Dig deeper, though, and another message emerges. Going into the Dodd-Frank legislative process, investor advocates enjoyed unprecedented influence at the White House and among the top leadership in Congress. That sway made them confident of winning an ambitious wish list of reforms, such as mandatory majority voting, proxy access, and even required independent chairs of corporate boards, as well as a raft of disclosure requirements. Much of that agenda was in Senator Charles Schumer's May 2009 “Shareholder Bill of Rights.” At the same time, however, the U.S. Chamber of Commerce and Business Roundtable were equally confident that they could muster the votes to block most of those measures.

What happened, of course, was a messy and polarized outcome. Investors won on access, but discovered the price was losing on much else, even if many of the disclosure requirements they sought ended up getting adopted. Even that narrow access victory proved hollow: The SEC rule was later rejected by a federal court on technical grounds. But the Chamber got burned, too. It had not expected to suffer legislative defeat on access. Mounting a court challenge was always Plan B.

What November Means

So should we conclude that corporate governance is now partisan? That an Obama re-election in November means a revival of pro-shareholder policies? Or that a Romney win means efforts to restore management supremacy?

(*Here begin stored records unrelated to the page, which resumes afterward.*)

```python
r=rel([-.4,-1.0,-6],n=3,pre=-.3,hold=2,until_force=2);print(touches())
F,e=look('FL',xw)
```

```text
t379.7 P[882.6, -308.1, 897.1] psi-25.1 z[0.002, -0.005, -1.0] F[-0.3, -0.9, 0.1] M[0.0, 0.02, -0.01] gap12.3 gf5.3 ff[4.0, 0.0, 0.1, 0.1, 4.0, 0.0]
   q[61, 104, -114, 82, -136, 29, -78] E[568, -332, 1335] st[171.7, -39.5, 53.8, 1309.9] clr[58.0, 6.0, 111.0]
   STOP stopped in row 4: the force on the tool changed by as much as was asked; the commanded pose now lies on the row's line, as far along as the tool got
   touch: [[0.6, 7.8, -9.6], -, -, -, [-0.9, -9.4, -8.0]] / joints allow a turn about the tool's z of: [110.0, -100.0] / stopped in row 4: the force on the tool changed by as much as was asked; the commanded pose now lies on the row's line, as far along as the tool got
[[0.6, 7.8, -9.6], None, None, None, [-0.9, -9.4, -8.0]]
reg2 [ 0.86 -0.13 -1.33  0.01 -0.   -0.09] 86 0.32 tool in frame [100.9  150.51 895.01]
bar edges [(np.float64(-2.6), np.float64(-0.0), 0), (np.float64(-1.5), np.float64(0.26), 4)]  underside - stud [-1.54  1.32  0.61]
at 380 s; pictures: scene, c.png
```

Actually, no. Dodd-Frank, ironically, soured shareholder enthusiasm for legislation; advocates found that even a surfeit of clout could deliver only some of the reforms they desired and even that came at high risk of opponents inserting counter-measures. The investor community is simply not unified or resourced enough to play an ongoing, hardball Washington game of shaping legislation. That's why they got so outmaneuvered on the JOBS Act.

Investors have also reached a frustration point with regulation. Neither the SEC nor the Department of Labor has moved as strongly as investors expected to advance shareholder interests. But business interests, even though far better equipped to handle Washington, are also skittish about using law to address corporate governance. Though they got the JOBS Act to trim coverage of Sarbanes-Oxley and Dodd-Frank for smaller, newer companies, they recognize that lawmaking is by nature a Pandora's Box.

In other words, business and investor interests have fought to something like an exhausted stalemate.  There seems a mutual erosion of trust in government to function as a useful arbitrator in this debate—marking a difference from Europe. Our guess is that even if fresh scandals stir public anger at corporations, neither Obama nor Romney would come to office next January with any urgent appetite for more corporate governance legislation; nor do their constituencies appear poised to clamor for it.

Instead, we predict there will be rising interest in market-based alternatives, such as investor-corporate dialogues or even negotiation of a national, authoritative corporate governance code—even on items high on European governments' agenda such as board diversity, CEO pay, and integrated reporting. So goalposts may still move after the presidential election—but maybe more by the hand of the market than any pronouncement from Washington.